Monday, April 28, 2014

A High-School Freshman's Investing Lesson: Time Horizons Matter

You don't have to be old enough to drive to play master of the universe. I'm just 15 years old, but in a national stock-market game sponsored by the Securities Industry and Financial Markets Association, I quickly grasped the way hedge fund managers must feel when they make decisions.

My friend Zachary Weiss and I had two months to beat 1,235 other groups of New Jersey high schoolers. There wasn’t any real money at stake, so we were playing for glory and, in the case of Northern Valley Demarest Regional High School, where we're freshmen, a tour of the New York Stock Exchange.

Unfortunately, we won't be visiting the Big Board. We didn’t even finish in the top half. But we learned some valuable lessons. First, that you shouldn’t have a two-month time frame in mind when investing. And second, that people do funny things when their own money isn’t at stake.

As the game was getting underway, my dad, who writes The Wall Street Journal's Ahead of the Tape column, showed me some of the most volatile securities out there, which my partner and I thought of as essential for victory in a short-term game where anything can happen.

Deciding the market probably would rise, we sold short securities that produced double the daily return of VIX futures. My dad explained that, on average, they should lose over 90% of their value each year. We also bought securities that did the opposite. We used the proceeds from our shorts and bought on margin, increasing our risk and potential return. Then Vladimir Putin came into our lives and we found ourselves in 1,016th place.
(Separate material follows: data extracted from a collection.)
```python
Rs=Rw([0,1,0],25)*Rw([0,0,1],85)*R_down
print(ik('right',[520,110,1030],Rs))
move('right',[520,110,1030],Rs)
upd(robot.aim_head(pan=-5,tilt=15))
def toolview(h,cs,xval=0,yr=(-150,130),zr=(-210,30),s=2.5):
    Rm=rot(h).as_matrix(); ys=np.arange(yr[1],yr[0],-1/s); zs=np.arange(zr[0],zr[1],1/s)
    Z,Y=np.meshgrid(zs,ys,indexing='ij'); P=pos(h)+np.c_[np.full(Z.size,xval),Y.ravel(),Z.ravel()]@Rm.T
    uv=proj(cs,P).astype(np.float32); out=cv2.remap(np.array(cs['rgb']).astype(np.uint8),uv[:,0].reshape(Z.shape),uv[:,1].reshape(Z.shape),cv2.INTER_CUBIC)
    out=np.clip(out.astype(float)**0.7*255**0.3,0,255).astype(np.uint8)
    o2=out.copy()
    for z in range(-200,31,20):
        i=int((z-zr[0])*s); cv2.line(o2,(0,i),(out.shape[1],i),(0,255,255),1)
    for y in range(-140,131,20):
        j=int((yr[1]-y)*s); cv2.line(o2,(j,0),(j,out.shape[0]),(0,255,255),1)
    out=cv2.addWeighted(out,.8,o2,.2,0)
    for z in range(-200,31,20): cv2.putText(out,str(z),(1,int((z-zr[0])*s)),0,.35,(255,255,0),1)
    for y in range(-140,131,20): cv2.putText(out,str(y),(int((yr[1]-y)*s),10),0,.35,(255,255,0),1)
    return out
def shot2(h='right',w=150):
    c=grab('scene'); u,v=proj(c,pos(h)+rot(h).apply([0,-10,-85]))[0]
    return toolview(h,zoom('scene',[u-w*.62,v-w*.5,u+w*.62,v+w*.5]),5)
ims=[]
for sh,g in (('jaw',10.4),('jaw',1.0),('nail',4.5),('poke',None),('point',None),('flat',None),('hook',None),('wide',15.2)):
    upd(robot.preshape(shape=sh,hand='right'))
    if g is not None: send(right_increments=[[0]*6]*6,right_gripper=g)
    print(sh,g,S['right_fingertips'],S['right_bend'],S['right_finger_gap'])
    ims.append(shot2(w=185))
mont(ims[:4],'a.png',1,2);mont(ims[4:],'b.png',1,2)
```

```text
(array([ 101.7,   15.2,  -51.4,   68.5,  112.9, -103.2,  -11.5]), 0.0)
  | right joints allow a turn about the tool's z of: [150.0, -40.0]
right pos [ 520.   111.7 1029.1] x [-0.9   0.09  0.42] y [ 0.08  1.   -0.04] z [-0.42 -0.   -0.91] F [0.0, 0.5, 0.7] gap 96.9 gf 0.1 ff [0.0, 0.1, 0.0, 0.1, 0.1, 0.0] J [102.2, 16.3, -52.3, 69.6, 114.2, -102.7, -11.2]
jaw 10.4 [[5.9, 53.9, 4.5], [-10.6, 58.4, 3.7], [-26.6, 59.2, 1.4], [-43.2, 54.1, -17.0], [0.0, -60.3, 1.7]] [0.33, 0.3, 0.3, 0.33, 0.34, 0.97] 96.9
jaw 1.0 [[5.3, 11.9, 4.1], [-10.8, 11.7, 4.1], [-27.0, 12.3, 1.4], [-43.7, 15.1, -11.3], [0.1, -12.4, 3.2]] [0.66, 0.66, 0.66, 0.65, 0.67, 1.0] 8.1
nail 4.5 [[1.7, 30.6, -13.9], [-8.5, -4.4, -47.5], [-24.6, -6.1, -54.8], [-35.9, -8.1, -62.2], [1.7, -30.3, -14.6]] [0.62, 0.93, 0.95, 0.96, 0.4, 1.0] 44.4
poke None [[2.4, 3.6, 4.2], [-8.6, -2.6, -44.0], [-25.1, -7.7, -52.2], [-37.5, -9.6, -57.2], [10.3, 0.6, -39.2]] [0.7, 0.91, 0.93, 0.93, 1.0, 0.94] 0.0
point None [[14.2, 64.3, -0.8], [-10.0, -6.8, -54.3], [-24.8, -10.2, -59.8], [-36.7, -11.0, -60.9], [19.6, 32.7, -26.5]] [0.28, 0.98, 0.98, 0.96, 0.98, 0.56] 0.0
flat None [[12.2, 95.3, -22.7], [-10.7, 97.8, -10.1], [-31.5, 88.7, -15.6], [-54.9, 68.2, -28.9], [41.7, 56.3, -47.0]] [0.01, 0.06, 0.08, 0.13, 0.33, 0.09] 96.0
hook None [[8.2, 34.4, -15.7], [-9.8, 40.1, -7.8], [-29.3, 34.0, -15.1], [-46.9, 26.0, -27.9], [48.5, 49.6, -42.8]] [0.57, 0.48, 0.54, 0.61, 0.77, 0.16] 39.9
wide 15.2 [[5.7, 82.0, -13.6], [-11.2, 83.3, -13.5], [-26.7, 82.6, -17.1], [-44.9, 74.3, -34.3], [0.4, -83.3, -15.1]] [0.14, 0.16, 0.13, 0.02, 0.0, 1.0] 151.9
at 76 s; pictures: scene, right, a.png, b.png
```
However, we weren't going to give up there. We took advantage of a bombed-out Russian stock market and bought an ETF tracking it for a quick gain. Then we took a big risk by shorting GW Pharmaceuticals PLC, a company riding the cannabis stock fad that had just hit an all-time "high," up 1,000% in nine months. That was our biggest winner.

In 16th place overall early this month and well ahead of nearly everyone from our high school, we had the tour of the stock exchange in the bag. But we wanted to win the whole contest and we rolled the dice again. Not a good idea. Knowing that natural gas was the most volatile commodity, we shorted a note that pays three times the performance of the fuel. Oops! A late spring cold wave later, we had lost over 30% on the bet.

We ended the contest in 706th place. The only consolation is that just 9% of our fellow students beat the S&P 500. Why? Most chose flashy stocks familiar to them, like Tesla Motors Inc. and Apple Inc., that also struggled over the two months we were playing the game.

Clearly, not every decision we made was the right one. But I don't regret our strategy. Our goal was to beat out a bunch of other teams that were all chasing crazy returns over a very short span, so we had to go big or go home.

We would have done it differently if we were saving real money for retirement. And if you're in the mood to take advice from a 15 year old, believe me when I say: you should too.

Jonah Jakab, a freshman at Northern Valley Demarest Regional High School in Demarest, New Jersey, is the son of Spencer Jakab, who writes the Wall Street Journal's Ahead of the Tape column.